For advice on how to bring the words on those pages to life through vocalization, Jonutz turned to Lynnae Lehfeldt, association professor of voice and movement for the School of Music, Theatre and Dance.

“I've seen her work with my dance students before and love her process,” he said. “She is amazing at coaching vocalization with non-theatre people. We met a couple of times and she kind of coached me on how to speak and how to use a little bit more of a dynamic range when I'm storytelling.”

For help on creating a 3D sound experience during the performance, Jonutz reached out to John Anderson, a composer that he’d worked with for many years.

“I want my voice and the music and the rhythms to kind of hit people's ears from different angles, so we're going to be setting up speakers in different positions in whatever performance space that we're in so that the audience can get to experience a true surround sound,” he said. “The idea of it is really exciting for me.”

Jonutz also reached out to one of his former students, dance alum Ernesto Duran-Gutierrez, for tips on creating a unique movement style.

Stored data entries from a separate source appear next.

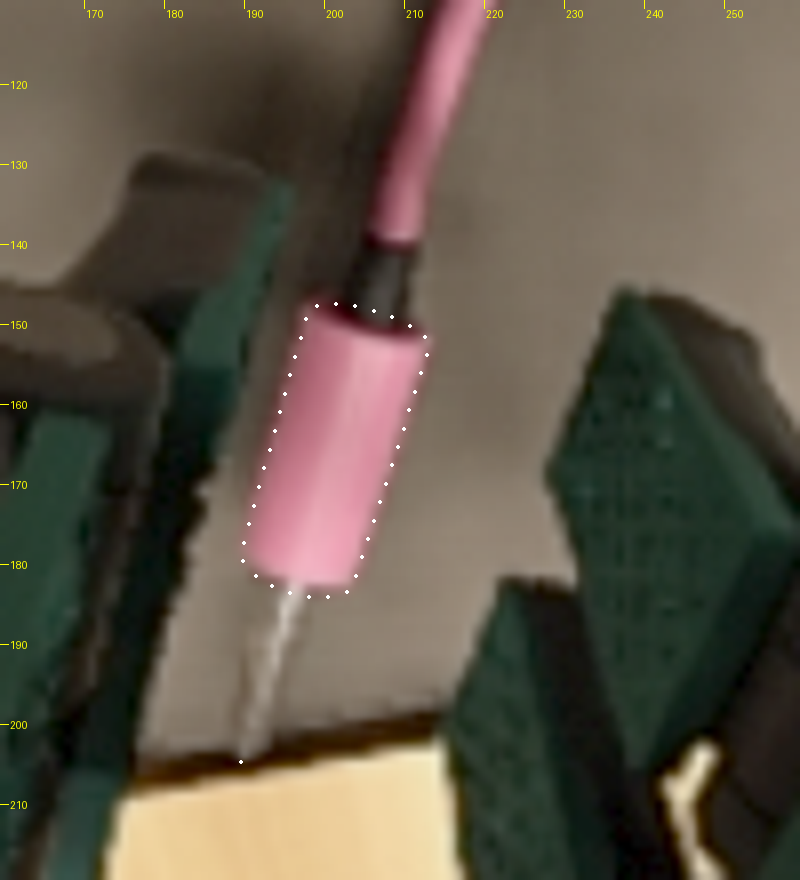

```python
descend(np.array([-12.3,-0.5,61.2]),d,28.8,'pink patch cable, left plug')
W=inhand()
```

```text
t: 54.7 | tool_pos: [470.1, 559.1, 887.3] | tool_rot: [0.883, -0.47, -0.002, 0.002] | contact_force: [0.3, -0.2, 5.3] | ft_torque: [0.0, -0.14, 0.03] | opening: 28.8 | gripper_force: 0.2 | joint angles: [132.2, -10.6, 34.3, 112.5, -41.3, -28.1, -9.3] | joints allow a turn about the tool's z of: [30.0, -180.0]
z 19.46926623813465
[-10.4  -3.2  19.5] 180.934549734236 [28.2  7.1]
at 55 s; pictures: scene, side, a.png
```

“I've been at this for a couple of decades, and as a choreographer there are just inevitably certain tendencies that you end up, unconsciously sometimes, falling back on,” Jonutz said. “One of my goals was to disrupt that and to intentionally ask someone like Ernesto to teach me a minute of his style of movement so that I could insert it into the project.

“That led to a whole section of movement that I created that was inspired by what Ernesto taught me,” he added. “That kind of took me into a different direction as a choreographer as well, so that was really exciting to have happen.”

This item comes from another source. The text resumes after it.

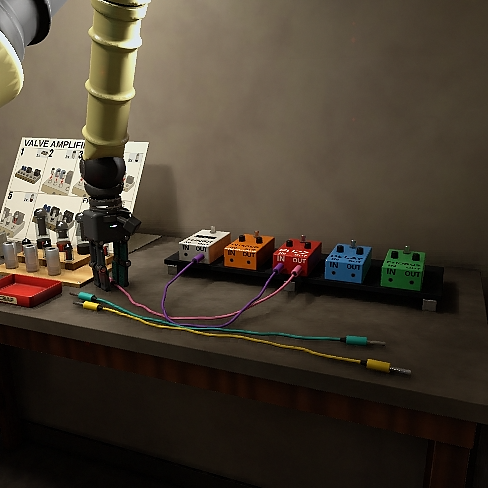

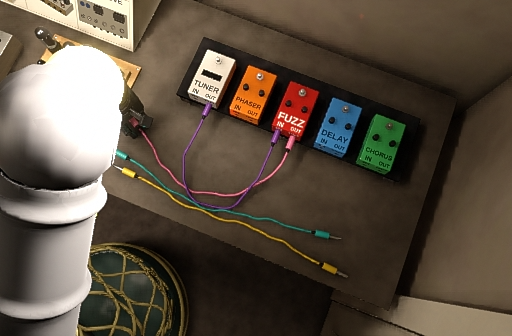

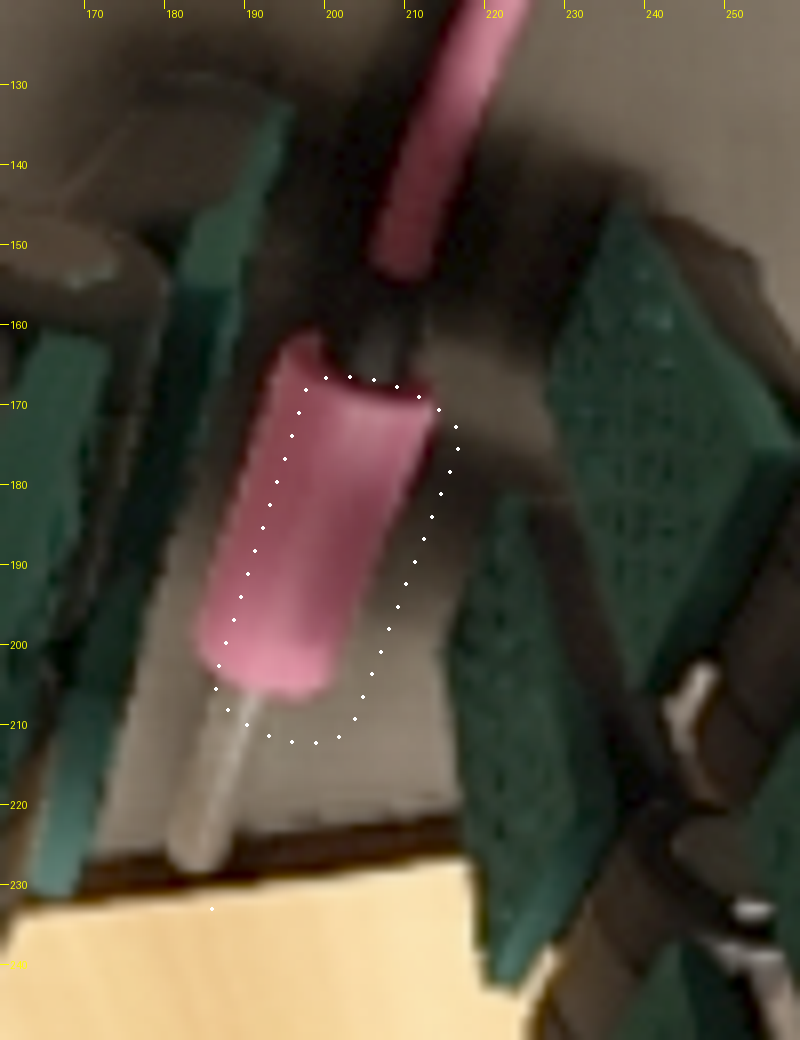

In addition to his solo performance in “Hammer and Nail,” Jonutz will direct the OU Repertory Dance Company as they perform “Habitus” at 8 p.m. on March 25-26 in the Engineering Building. The performance will mark the first time the OU Repertory Dance Company has performed inside the building since the beginning of the COVID-19 pandemic.  

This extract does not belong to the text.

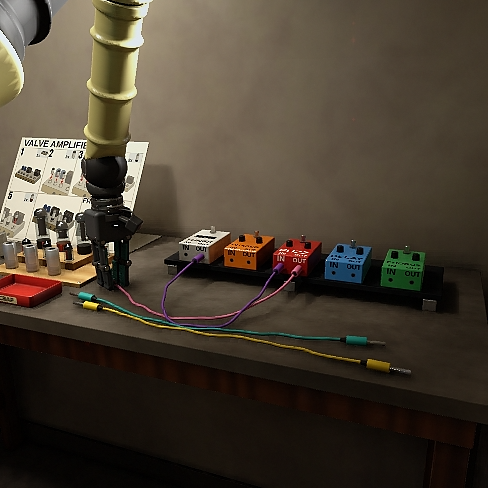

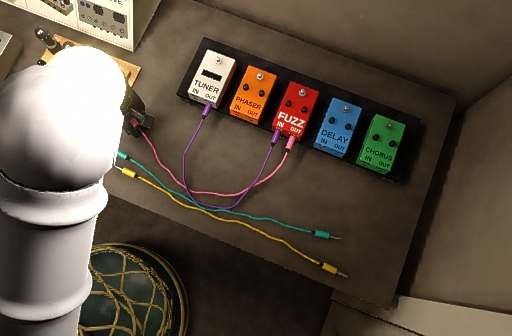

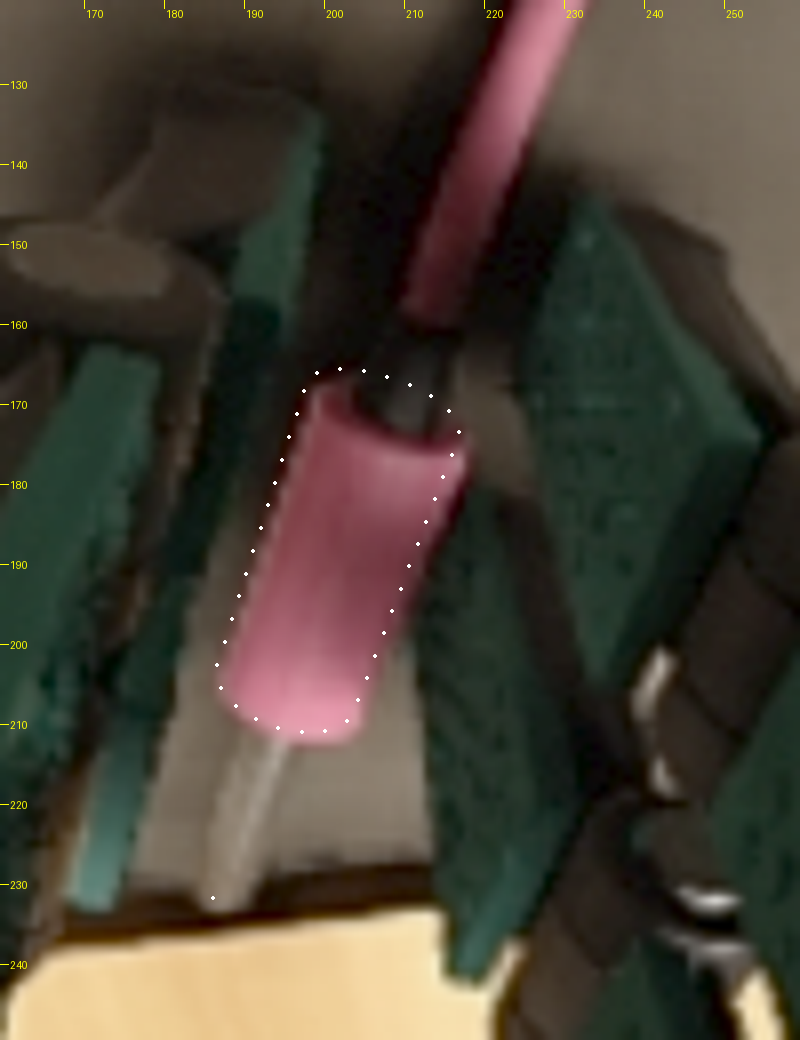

“Originally, the idea of this annual event was to offer the students an opportunity to perform in a different space other than a traditional concert dance space,” Jonutz said. “I’ve always loved the Engineering Building. Every time I went over there I was like, ‘wow, this is so cool.’ The windows are great, and there's this awesome staircase that leads up to a second level where the audience can stand and watch from like a bird's eye view and get a get a different perspective. We also set up a handful of chairs on the lower level underneath the staircase, so the audience is encouraged to migrate and watch from different spots during the event.”

Featuring solos, duets and ensemble works, “Habitus” examines the personalities and quirks that each dancer brings to the OU Repertory Dance Company.

“The process started with me interviewing the dancers and asking them questions,” Jonutz said. “I wanted to dig into their personalities and find out what makes them tick. I wanted to know who are they beyond what I had been exposed to in a dance class setting. I just kept digging deeper until something unique came up, and I was like, ‘okay, that's, that's what we're going to start with.’

“We now have four solos and a duet that are completely different from one another based off of some facet of the personality of each one of the dancers, and they all have completely different music that that accompanies the dance,” he added. “It was really cool, really fun process.”